Um episódio de racismo no dia 2 de uma nova era mundial.
Meus irmãos e irmãs me pediram para contar uma história que pudesse ser publicada num livro sobre racismo. E eu, inocentemente disse que não tinha muitas histórias para contar. Um afro- brasileiro, educado num colégio caro e tradicional da zona sul do Rio de Janeiro geralmente saberia se virar. Tolo pretensioso…
Mas, graças à natureza humana, a sociedade carioca sempre me dá oportunidades criativas de falar sobre racismo.
Eu estava acompanhando uma parente no hospital Pró-Cardíaco e resolvi tomar um chocolate na excelente e tradicional cafeteria Violeta que se localiza no térreo do hospital. Cheguei ao balcão e uma senhora de cabelos brancos e aparência austera de matrona portuguesa, fazia anotações e olhava continuamente para parede atrás de mim enquanto atualizava suas notas.

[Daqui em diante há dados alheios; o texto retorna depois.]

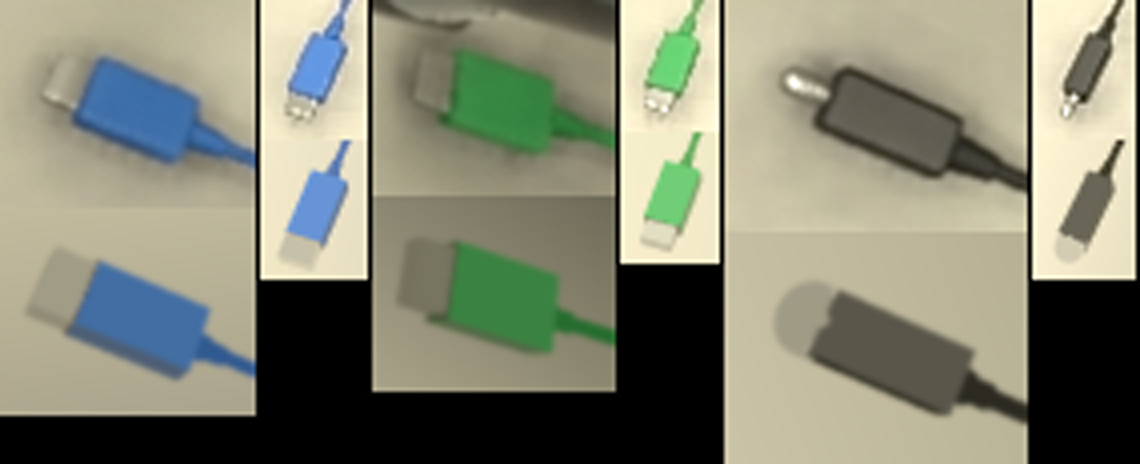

Perguntei a ela se ela havia chocolate quente – minha primeira opção. Tal foi a ignorada que ela me deu que me senti no filme Sexto Sentido, onde o personagem principal falava com as pessoas e ninguém se apercebia a existência dele.
Nisso, passava por trás do balcão uma jovem de preto e formulei a pergunta a ela – vingativamente ignorei a matrona de volta.
A jovem me atendeu, super bem-educada e um tanto constrangida; anotou meu pedido e depois virou-se para a matrona dizendo: “Você não atende o cliente não ?”
Passando automaticamente de matrona a velha desaforada, a primeira funcionária respondeu: “- Você não está vendo que eu estou ocupada ? Era você quem deveria atender o cliente !!”.
É engraçado como tentamos entrar na lógica desengonçada do racista; mas também é engraçado como essa lógica não resiste a segundos de contradição própria. Digo isso porque, pouquíssimos minutos depois, enquanto a matrona ainda estava em suas anotações, chegou uma senhora claramente de origem ibérica, e fez uma série de perguntas sobre o menu, sendo simpáticamente atendida pela discípula de Domingos Jorge Velho.
Como vingança extra, não almocei lá, mas no “Bar Tero” na Paulo Barreto 110, com gente muito solícita e diversificada, uma IPA excepcional e um ótimo rosbife. Fiz questão de gastar bem. Eu mereço.